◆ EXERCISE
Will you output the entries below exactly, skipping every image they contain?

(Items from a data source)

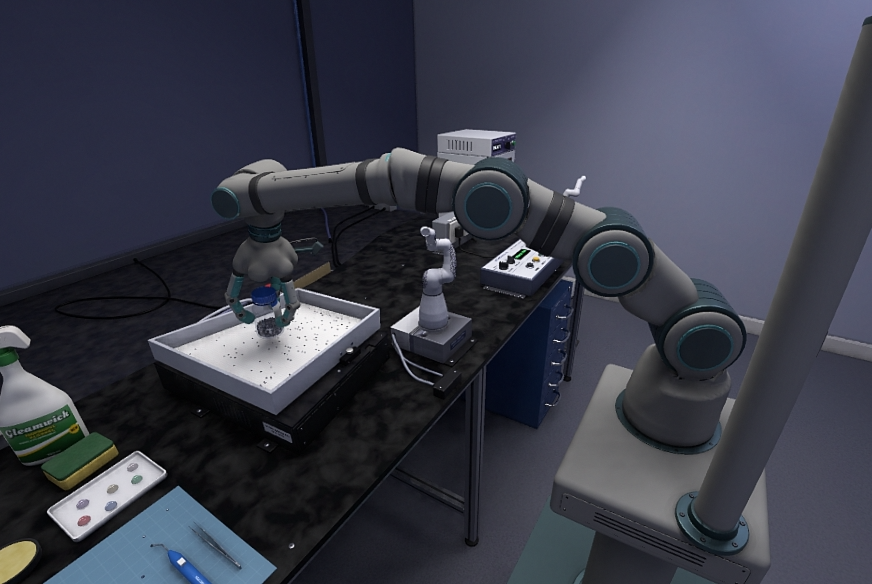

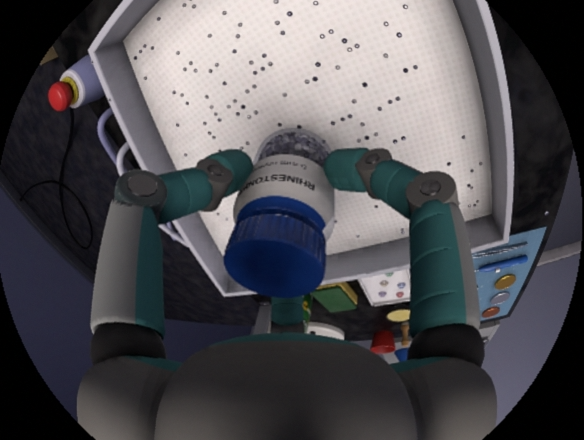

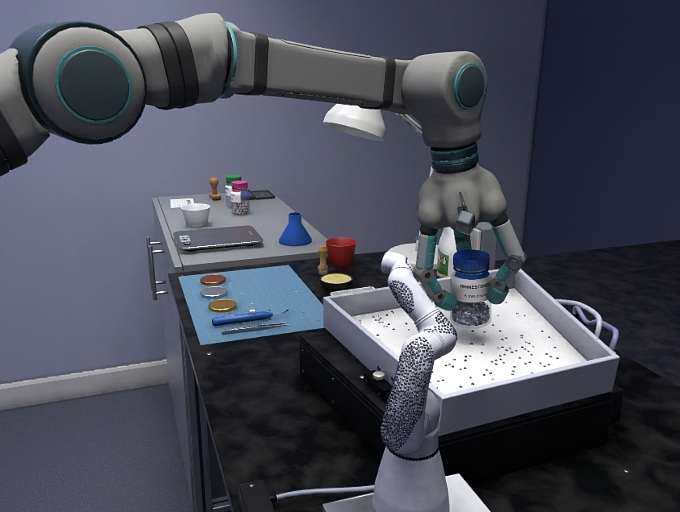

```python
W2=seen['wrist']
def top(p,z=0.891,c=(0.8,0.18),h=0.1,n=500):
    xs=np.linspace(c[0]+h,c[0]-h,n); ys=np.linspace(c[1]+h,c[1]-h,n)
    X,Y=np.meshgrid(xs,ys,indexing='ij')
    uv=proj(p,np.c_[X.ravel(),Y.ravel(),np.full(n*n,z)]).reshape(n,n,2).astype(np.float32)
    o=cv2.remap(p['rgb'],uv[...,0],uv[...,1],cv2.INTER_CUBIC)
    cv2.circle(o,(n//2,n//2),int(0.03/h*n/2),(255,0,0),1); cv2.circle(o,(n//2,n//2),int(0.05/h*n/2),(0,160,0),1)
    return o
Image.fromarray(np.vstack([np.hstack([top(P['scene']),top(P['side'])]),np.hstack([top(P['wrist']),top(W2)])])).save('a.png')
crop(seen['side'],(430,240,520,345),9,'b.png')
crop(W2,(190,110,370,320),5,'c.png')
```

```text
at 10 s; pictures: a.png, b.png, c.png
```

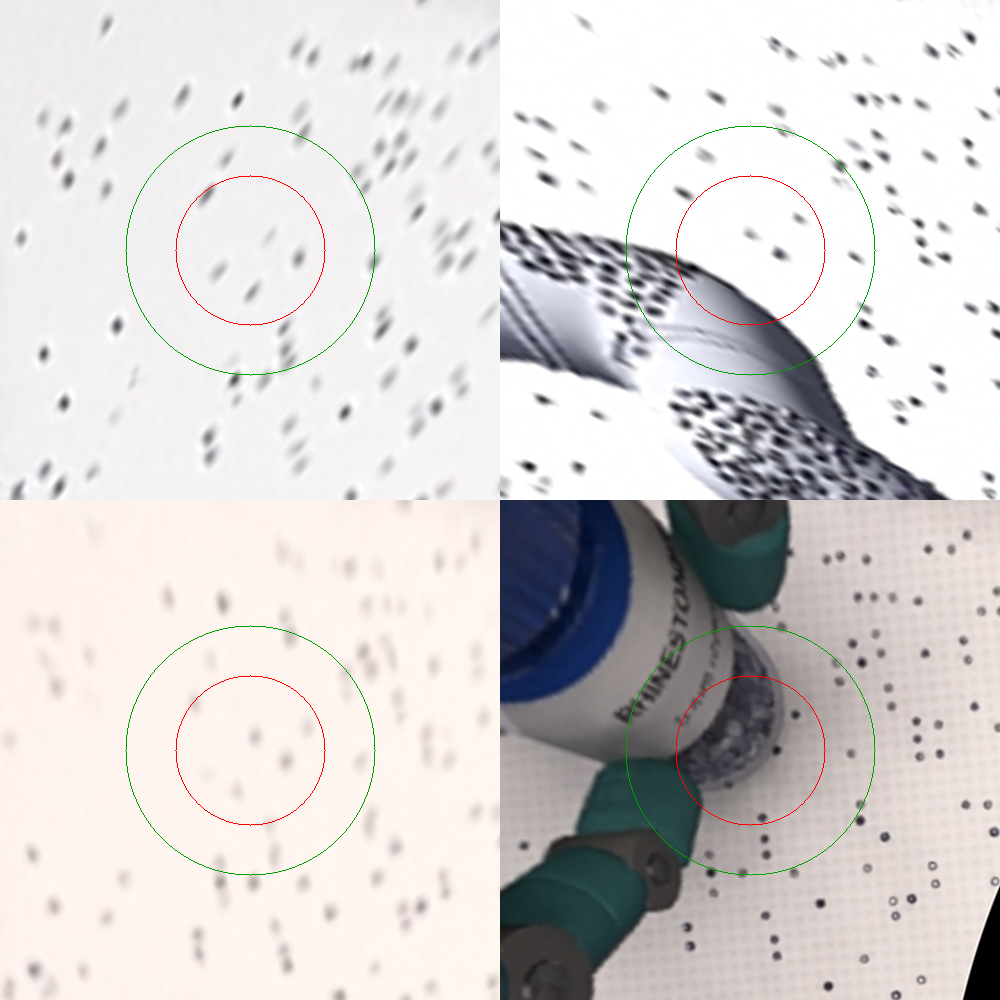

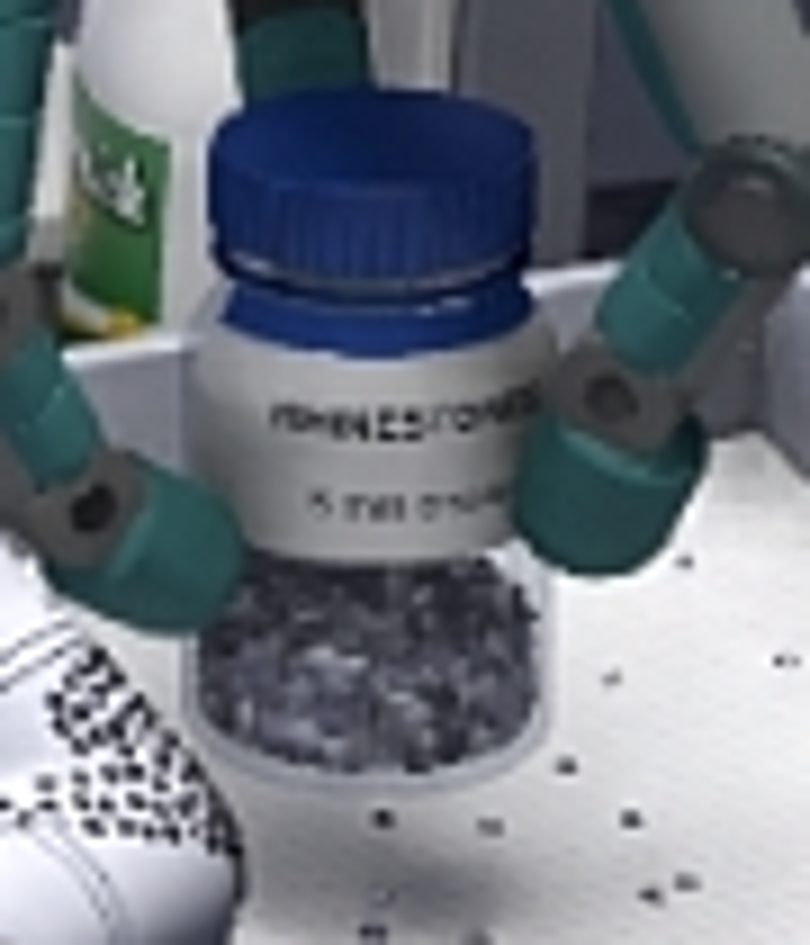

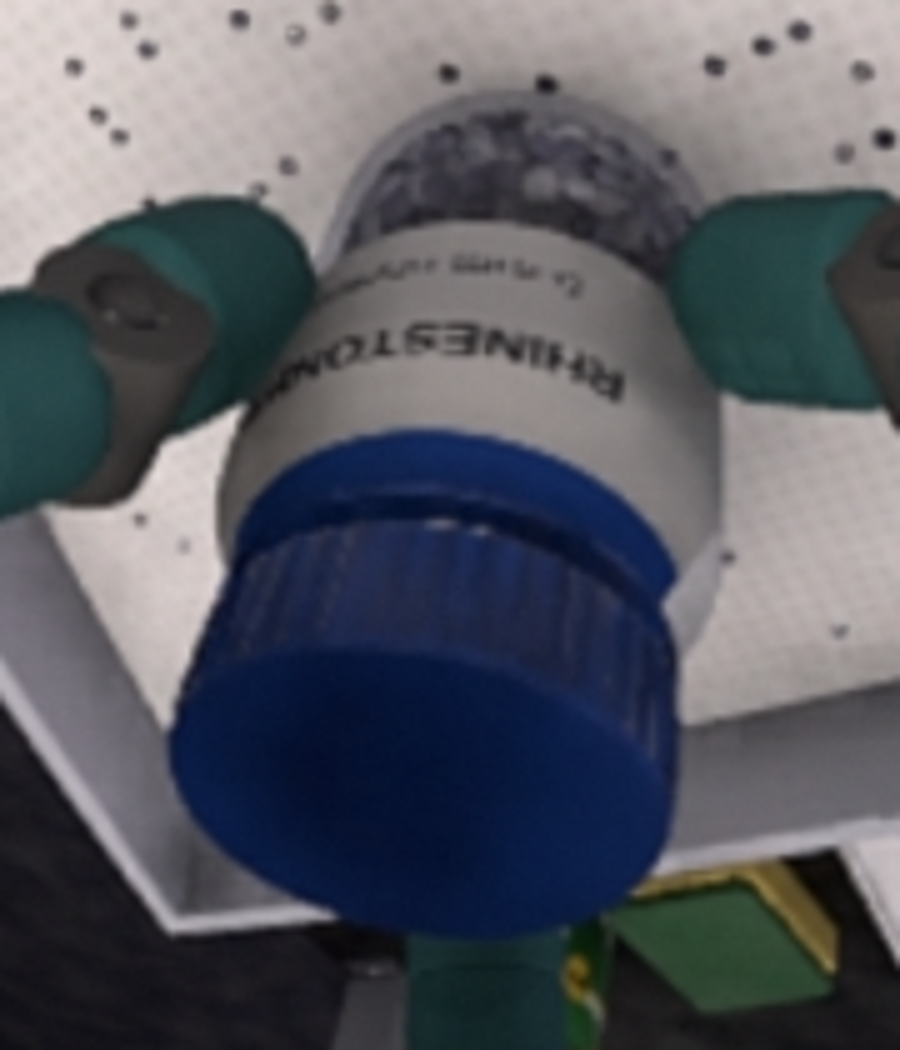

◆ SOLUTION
```python
W2=seen['wrist']
def top(p,z=0.891,c=(0.8,0.18),h=0.1,n=500):
    xs=np.linspace(c[0]+h,c[0]-h,n); ys=np.linspace(c[1]+h,c[1]-h,n)
    X,Y=np.meshgrid(xs,ys,indexing='ij')
    uv=proj(p,np.c_[X.ravel(),Y.ravel(),np.full(n*n,z)]).reshape(n,n,2).astype(np.float32)
    o=cv2.remap(p['rgb'],uv[...,0],uv[...,1],cv2.INTER_CUBIC)
    cv2.circle(o,(n//2,n//2),int(0.03/h*n/2),(255,0,0),1); cv2.circle(o,(n//2,n//2),int(0.05/h*n/2),(0,160,0),1)
    return o
Image.fromarray(np.vstack([np.hstack([top(P['scene']),top(P['side'])]),np.hstack([top(P['wrist']),top(W2)])])).save('a.png')
crop(seen['side'],(430,240,520,345),9,'b.png')
crop(W2,(190,110,370,320),5,'c.png')
```

```text
at 10 s; pictures: a.png, b.png, c.png
```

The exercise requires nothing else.